Carlson presented ways to organize their podcasts, using storyboarding as a helpful tool.

“I focused on the concept of a story arc, and how this may or may not work with the stories they were trying to tell,” she says. They also looked at ways to find a common theme among their concepts to bind their stories together when there is no obvious arc.

Eva Kough found storyboarding helpful in developing her podcast about Denis Enywaru. She and he had written and exchanged personal reflections, he shared personal stories, and, she says, “we talked quite a few hours about our motivations.” She was challenged by the need to “dive into Denis’s brain without getting into uncomfortable territories.”
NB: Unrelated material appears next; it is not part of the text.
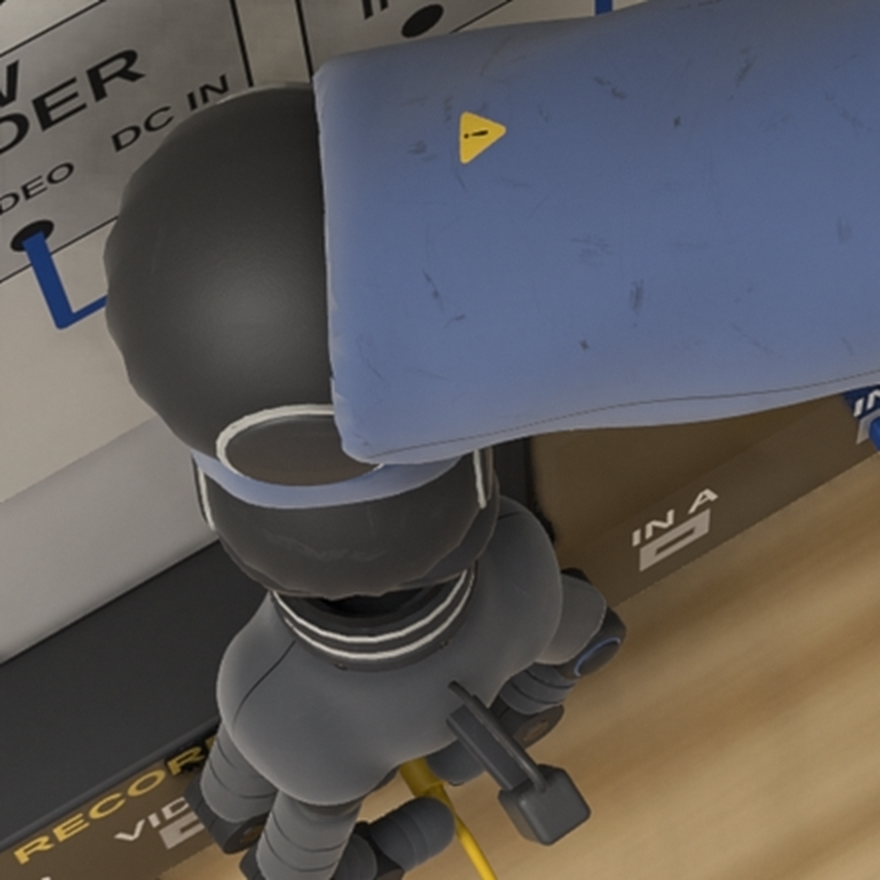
Then she faced a big learning curve on how to use the software. She experimented a bit and then decided to use Audacity, so that she could choose her own music. “I have a very strong opinion about what I want my aesthetics to be,” Kough says. “I searched for hours for the right music.”

Enywaru, in Kampala, Uganda, did not have access to Libraries’ media equipment or 1:Button studios on campus. So he was one of the students whom Heinz helped to use his smartphone as effectively as possible. “They sent me sample audio files from their recording location, and then I would send feedback,” Heinz says.

Navigating rough spots

Olaoluwakitan “Kitan” Babalola

Olaoluwakitan “Kitan” Babalola

Olaoluwakitan “Kitan” Babalola recognized a potential rough spot.

“It’s uncomfortable having someone come into your space and ask personal questions,” she says. “It feels intrusive. But as a development practitioner, you have to make things work, even when aspects of the work feel uncomfortable.”

Like the other students, she’d never done a podcast before — and she hadn’t even heard one. She appreciated Spicer speaking about the different sections of a podcast and offering tips to make it interesting. And, fortunately, she clicked with her partner David Newman.

Heinz found one student much influenced by Dan Carlin’s Hardcore History. “He had styled his podcast to be similar to that,” but it wasn’t effective. “We talked about what’s different between the personal narrative genre and the history genre and how to take inspiration from what he finds effective or engaging about that podcast and then apply that in a different genre.”

Assessing the project

Overall, Wilsey finds the podcast assignment successful as a vehicle for the student to discover their self and others.

“A practitioner of sustainable development has an obligation to work hard on understanding his or her own way of knowing and being,” he says, “and to invest similarly in working to understand and value the same in others.”

Babalola says: “Relationships were a major contribution to the success of the podcasts. I learned a lot from [Newman] about life.” And he gained a friend who hopes to be in the Twin Cities soon, but for now is in Lagos, Nigeria.